A certain alarm clock ticks four times each second, with each tick representing half a period. The balance wheel consists of a thin rim with radius \(0.55 \mathrm{cm},\) connected to the balance szaff by thin spokes of negligible mass. The total mass of the balance wheel is 0.90 \(\mathrm{g}\) . (a) What is the moment of inertia of the balance wheel about its shaft? (b) What is the torsion constant of the hairspring?

Short Answer

Expert verified
Moment of inertia: \(2.72 \times 10^{-8} \text{ kg m}^2\), Torsion constant: \(4.30 \times 10^{-6} \text{ N m/rad}\).

Step by step solution

01

Understand the problem

We have a balance wheel with a radius of 0.55 cm and a mass of 0.90 g.

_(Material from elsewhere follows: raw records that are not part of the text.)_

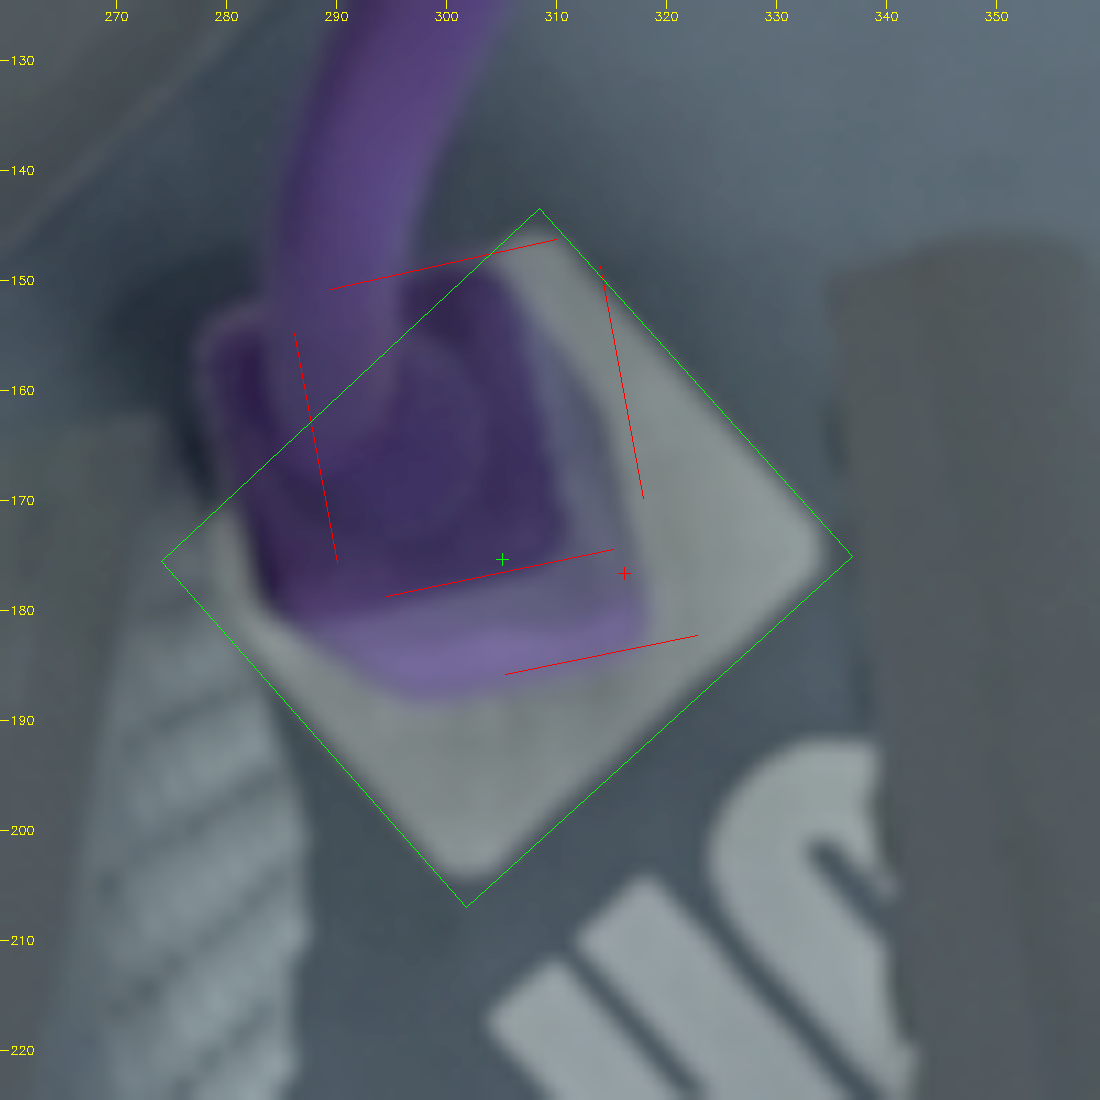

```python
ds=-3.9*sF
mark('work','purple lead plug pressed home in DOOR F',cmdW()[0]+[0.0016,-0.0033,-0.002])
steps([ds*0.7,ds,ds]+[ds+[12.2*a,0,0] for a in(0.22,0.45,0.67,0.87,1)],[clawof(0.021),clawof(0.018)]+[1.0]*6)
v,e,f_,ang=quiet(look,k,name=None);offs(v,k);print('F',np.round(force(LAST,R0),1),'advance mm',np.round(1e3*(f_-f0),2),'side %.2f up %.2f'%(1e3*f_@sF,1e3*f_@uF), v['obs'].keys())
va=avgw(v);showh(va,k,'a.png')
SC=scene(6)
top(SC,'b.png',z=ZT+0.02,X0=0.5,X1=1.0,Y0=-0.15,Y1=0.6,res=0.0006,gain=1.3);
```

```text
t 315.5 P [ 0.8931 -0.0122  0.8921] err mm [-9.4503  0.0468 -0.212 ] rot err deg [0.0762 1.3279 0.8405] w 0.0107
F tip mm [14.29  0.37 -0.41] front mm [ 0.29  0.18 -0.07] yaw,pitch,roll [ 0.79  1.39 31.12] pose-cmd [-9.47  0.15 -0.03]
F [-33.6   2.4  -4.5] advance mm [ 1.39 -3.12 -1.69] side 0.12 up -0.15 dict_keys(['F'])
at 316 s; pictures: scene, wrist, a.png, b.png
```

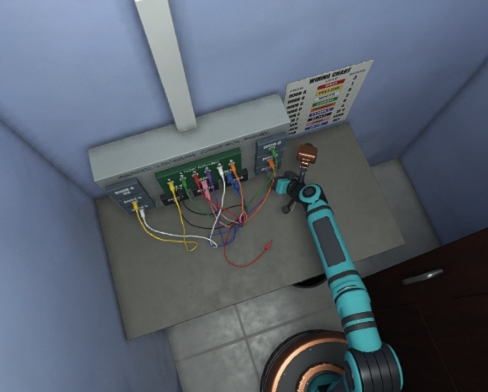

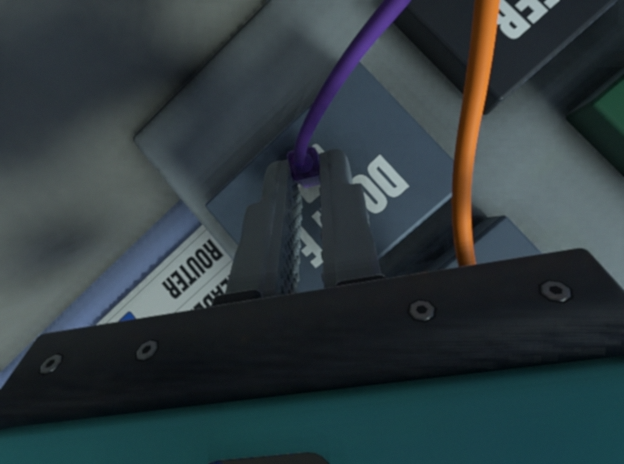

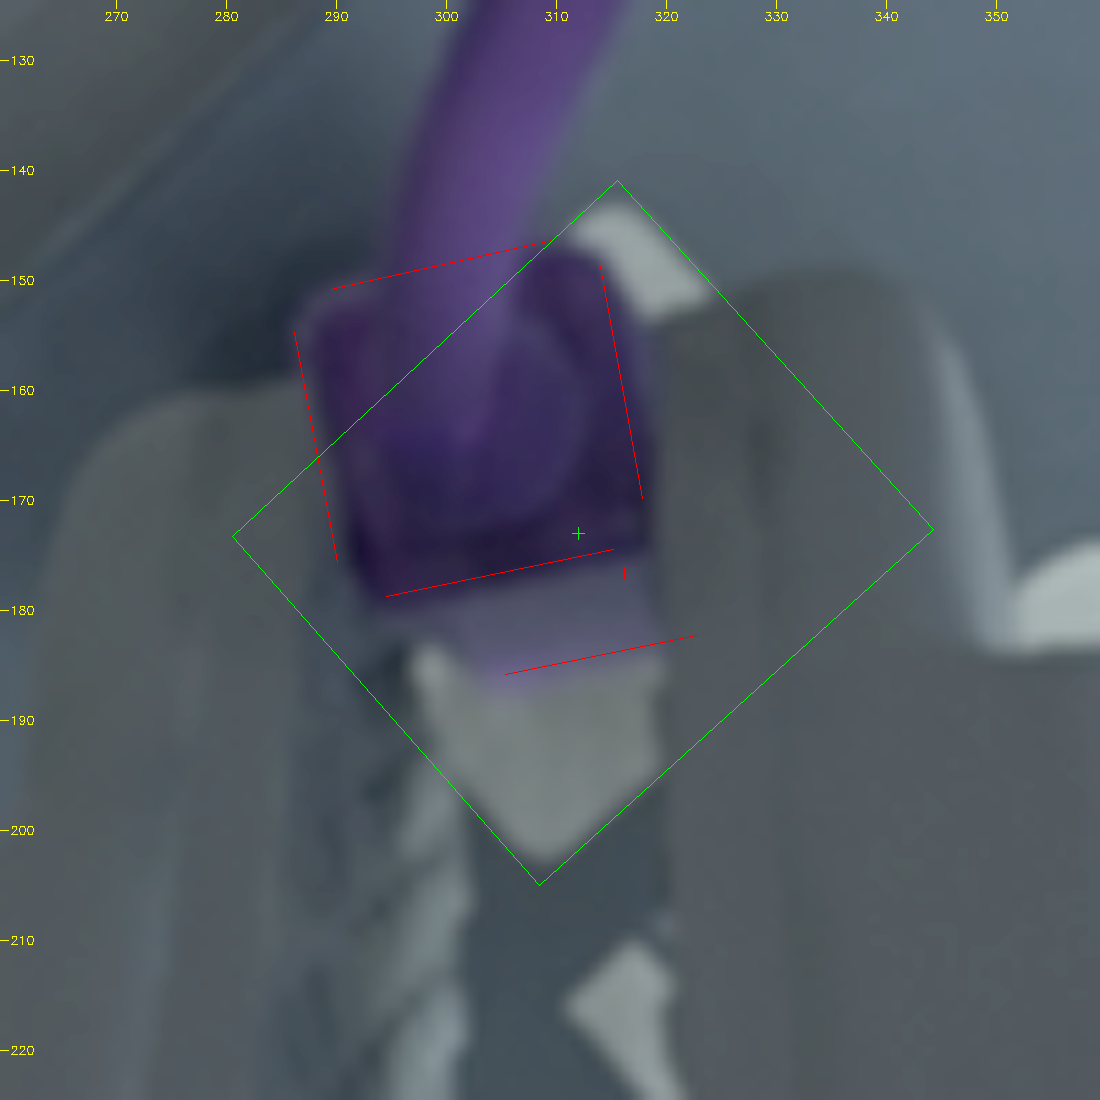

It operates with four ticks per second, each tick is half a period. We need to find the moment of inertia and the torsion constant of the hairspring.
02

Convert units

First, convert the radius from cm to meters (0.55 cm = 0.0055 m) and the mass from grams to kilograms (0.90 g = 0.0009 kg).
03

Moment of inertia for a thin rim

The moment of inertia (I) for a thin rim is given by the formula \( I = mr^2 \), where \( m \) is the mass and \( r \) is the radius. Substituting the given values, we get \( I = 0.0009 \text{ kg} \times (0.0055 \text{ m})^2 \).
04

Calculate moment of inertia

Calculate the moment of inertia. \[ I = 0.0009 \times 0.0055^2 = 0.0009 \times 0.00003025 = 2.7225 \times 10^{-8} \text{ kg m}^2 \].
05

Calculate angular frequency

Given that there are four ticks per second, and each tick represents half a cycle, the full cycle frequency is \( 2 \text{ Hz} \). Angular frequency \( \omega \) is \( \omega = 2\pi \times 2 = 4\pi \text{ rad/s} \).
06

Relate angular frequency to torsion constant

The formula relating angular frequency \( \omega \), moment of inertia \( I \), and torsion constant \( \kappa \) is \( \omega = \sqrt{\frac{\kappa}{I}} \). Rearranging gives \( \kappa = I \omega^2 \).
07

Calculate torsion constant

Substitute the values into the equation \( \kappa = 2.7225 \times 10^{-8} \text{ kg m}^2 \times (4\pi)^2 \text{ rad}^2/\text{s}^2 \).
08

Final calculation of torsion constant

Perform the calculation: \( \kappa = 2.7225 \times 10^{-8} \times 16\pi^2 = 2.7225 \times 10^{-8} \times 157.91 = 4.297 \times 10^{-6} \text { N m/rad} \).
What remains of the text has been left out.